Like the ALJ in Candace W., the ALJ in this case assigned a forty-five minute adjustment limitation without any explanation as to why Plaintiff's impairments required this limitation. (Tr. 20). Specifically, the ALJ provided “no narrative discussion of what medical evidence” he relied upon to determine that Plaintiff could perform sedentary work if he was able to adjust his position every forty-five minutes, rather than any other interval of time. (Tr. 20-23). In addition, the ALJ failed to explain how Plaintiff could remain on-task for eighty five percent of the workday in light of his need to alternate between sitting and standing. I find that this lack of explanation is material because the VE testified that if Plaintiff were off-task fifteen percent during the workday, Plaintiff could not be employed. (Tr. 62). Without further explanation from the ALJ, I am unable to ascertain how the ALJ assessed Plaintiff's impairments and testimony. Nor can I engage in meaningful substantial evidence review. See Monroe v. Colvin, 826 F.3d 176, 191 (4th Cir. 2016) (holding where the ALJ did not adequately explain his analysis, the Court was unable to undertake meaningful substantial evidence review); Candace W., 2022 WL 521967, at *2-3 (remanding, where ALJ failed to explain how RFC limitation requiring adjustment in position would allow claimant to be on-task for ninety percent of the workday); Keith L. v. Saul, Civ. No. DLB-20-930, 2021 WL 1723084, at *2 (D. Md. Apr. 30, 2021) (holding that finding of time off-task materially affected claim where VE testified that a finding of fifteen percent time off-task would preclude competitive employment).
In sum, I find that the ALJ failed to fashion a “logical bridge” between the evidence and his determination. See Arakas v. Comm'r, Soc.

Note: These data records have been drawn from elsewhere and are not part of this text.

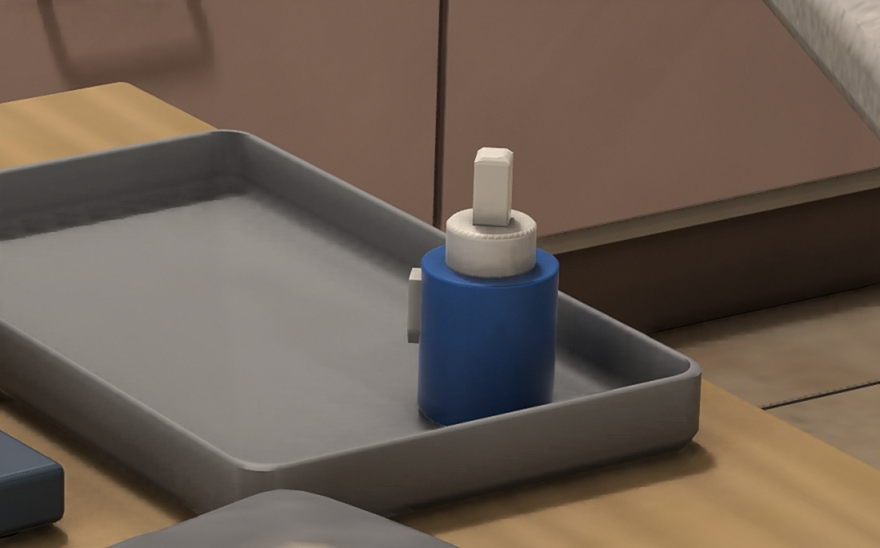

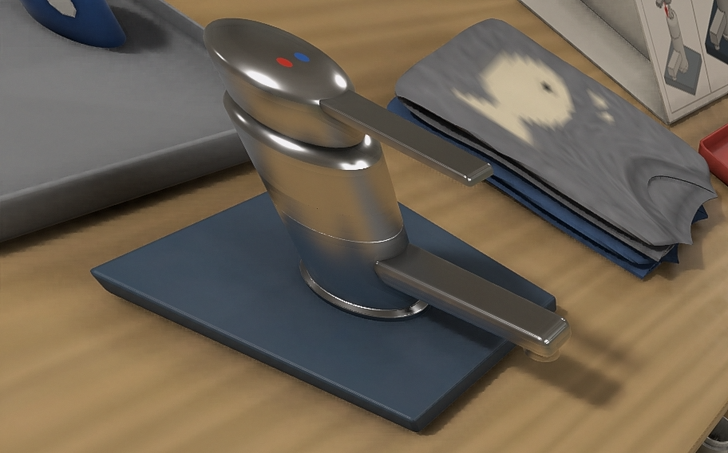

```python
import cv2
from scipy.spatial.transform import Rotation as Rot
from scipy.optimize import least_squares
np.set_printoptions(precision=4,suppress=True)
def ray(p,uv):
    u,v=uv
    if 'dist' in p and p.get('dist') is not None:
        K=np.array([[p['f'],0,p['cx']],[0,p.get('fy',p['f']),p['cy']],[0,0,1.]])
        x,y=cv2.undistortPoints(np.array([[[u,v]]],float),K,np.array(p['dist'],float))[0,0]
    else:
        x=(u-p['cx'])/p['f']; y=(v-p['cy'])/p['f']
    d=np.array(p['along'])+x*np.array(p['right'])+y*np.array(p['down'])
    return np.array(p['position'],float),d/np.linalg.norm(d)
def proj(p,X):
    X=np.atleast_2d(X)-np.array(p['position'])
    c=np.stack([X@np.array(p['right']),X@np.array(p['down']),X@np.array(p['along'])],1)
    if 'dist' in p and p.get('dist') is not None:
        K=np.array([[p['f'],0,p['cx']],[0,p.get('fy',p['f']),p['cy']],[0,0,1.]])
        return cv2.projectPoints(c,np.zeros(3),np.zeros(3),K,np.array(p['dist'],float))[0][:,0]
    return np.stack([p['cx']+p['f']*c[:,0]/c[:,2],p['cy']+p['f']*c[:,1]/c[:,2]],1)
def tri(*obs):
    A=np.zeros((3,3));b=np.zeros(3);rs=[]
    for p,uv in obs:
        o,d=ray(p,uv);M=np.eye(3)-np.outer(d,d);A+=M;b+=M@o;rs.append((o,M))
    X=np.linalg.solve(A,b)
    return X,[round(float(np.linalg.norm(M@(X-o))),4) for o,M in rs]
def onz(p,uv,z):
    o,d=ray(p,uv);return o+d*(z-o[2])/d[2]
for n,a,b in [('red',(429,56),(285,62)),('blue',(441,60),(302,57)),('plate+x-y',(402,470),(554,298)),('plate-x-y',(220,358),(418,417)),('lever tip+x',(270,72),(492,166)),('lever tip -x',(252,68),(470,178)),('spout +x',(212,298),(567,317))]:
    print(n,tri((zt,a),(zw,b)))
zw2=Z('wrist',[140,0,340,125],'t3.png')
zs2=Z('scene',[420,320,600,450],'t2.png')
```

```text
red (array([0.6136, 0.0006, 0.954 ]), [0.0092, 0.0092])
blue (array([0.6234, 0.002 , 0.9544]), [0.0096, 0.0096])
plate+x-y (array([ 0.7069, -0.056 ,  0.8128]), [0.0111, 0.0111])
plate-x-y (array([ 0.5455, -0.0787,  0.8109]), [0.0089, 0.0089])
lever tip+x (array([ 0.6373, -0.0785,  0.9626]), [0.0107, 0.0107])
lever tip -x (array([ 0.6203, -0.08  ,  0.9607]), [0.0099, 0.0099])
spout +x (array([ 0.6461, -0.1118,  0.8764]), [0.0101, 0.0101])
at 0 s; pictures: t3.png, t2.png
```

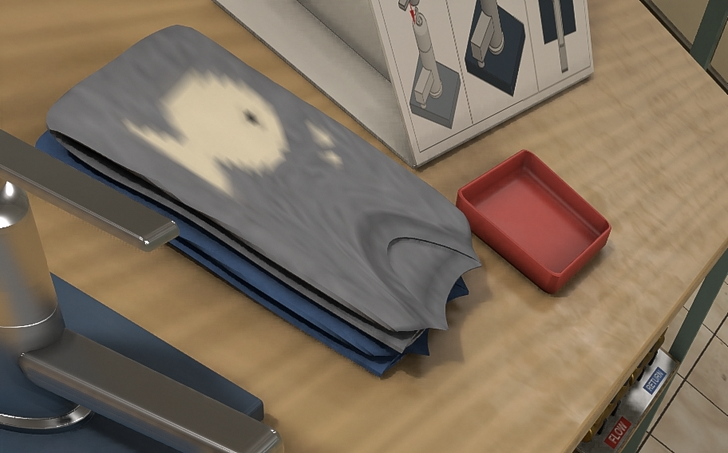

Sec. Admin., 983 F.3d 83, 95 (4th Cir. 2020) (citing Monroe, 826 F.3d at 189) (internal citation omitted). Accordingly, remand is warranted. On remand, the ALJ should provide a proper narrative discussion on how the evidence supports each RFC determination and build an accurate and logical bridge from the evidence to each conclusion.
IV. CONCLUSION
For the reasons set forth above, both parties' summary judgment motions (ECF Nos. 17, 18) are DENIED. In addition, consistent with sentence four of 42 U.S.C. § 405(g), the Agency's judgment is REVERSED IN PART due to an inadequate RFC assessment. The case is REMANDED for further proceedings in accordance with this opinion. I express no opinion as to whether the ALJ's ultimate finding that Plaintiff is not disabled, and therefore, not entitled to benefits, is correct. The Clerk of the Court is directed to CLOSE this case. A separate Order follows this Opinion.